= Opportunistic breeder =

Environmental mating strategy employed by various organisms

Flexible or opportunistic breeders mate whenever the conditions of their environment become favorable. Their ability and motivation to mate are primarily independent of day-length (photoperiod) and instead rely on cues from short-term changes in local conditions like rainfall, food abundance and temperature. Another factor is the presence of suitable breeding sites, which may only form with heavy rain or other environmental changes.

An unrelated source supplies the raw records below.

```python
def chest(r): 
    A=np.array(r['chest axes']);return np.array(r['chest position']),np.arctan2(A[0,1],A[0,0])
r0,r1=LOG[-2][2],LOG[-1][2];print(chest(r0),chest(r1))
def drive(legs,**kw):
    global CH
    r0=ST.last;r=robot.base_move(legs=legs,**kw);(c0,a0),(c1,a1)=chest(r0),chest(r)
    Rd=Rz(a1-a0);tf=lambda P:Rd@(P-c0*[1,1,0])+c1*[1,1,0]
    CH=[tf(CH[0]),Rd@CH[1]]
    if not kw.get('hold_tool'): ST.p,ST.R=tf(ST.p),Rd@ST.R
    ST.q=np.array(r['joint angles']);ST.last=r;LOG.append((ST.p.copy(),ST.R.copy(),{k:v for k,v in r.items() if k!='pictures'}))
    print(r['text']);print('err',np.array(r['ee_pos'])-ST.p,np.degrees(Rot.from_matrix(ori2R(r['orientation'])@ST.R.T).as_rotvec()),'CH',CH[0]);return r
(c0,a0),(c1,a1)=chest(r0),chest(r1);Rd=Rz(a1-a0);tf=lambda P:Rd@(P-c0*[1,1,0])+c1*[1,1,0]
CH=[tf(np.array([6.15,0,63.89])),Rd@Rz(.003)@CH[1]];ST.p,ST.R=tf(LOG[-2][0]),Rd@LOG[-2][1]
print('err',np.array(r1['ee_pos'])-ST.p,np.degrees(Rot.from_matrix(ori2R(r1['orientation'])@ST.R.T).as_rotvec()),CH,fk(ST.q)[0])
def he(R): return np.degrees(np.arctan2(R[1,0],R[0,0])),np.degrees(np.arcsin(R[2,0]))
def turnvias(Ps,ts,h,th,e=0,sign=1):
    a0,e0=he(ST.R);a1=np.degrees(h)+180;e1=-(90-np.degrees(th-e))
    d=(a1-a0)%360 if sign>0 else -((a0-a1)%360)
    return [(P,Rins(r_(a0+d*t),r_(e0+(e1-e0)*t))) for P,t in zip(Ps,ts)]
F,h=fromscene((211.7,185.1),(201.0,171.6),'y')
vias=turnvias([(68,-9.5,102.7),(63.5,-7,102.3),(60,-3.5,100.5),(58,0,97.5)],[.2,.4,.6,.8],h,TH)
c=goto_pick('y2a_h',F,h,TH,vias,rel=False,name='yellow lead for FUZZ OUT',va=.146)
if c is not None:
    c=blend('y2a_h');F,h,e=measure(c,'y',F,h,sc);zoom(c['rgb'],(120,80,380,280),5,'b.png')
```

Thus, they are distinct from seasonal breeders that rely on changes in day length to induce entry into estrus and to cue mating, and continuous breeders like humans that can mate year-round. Other categories of breeders that perhaps can be subdivided under the heading "opportunistic" have been used to describe many species, such as many that are anurans like frogs. These include sporadic wet and sporadic dry, describing animals that breed sporadically not always under favorable conditions of rain or lack thereof.

Many opportunistic breeders are non-mammals. Those that are mammals tend to be small rodents.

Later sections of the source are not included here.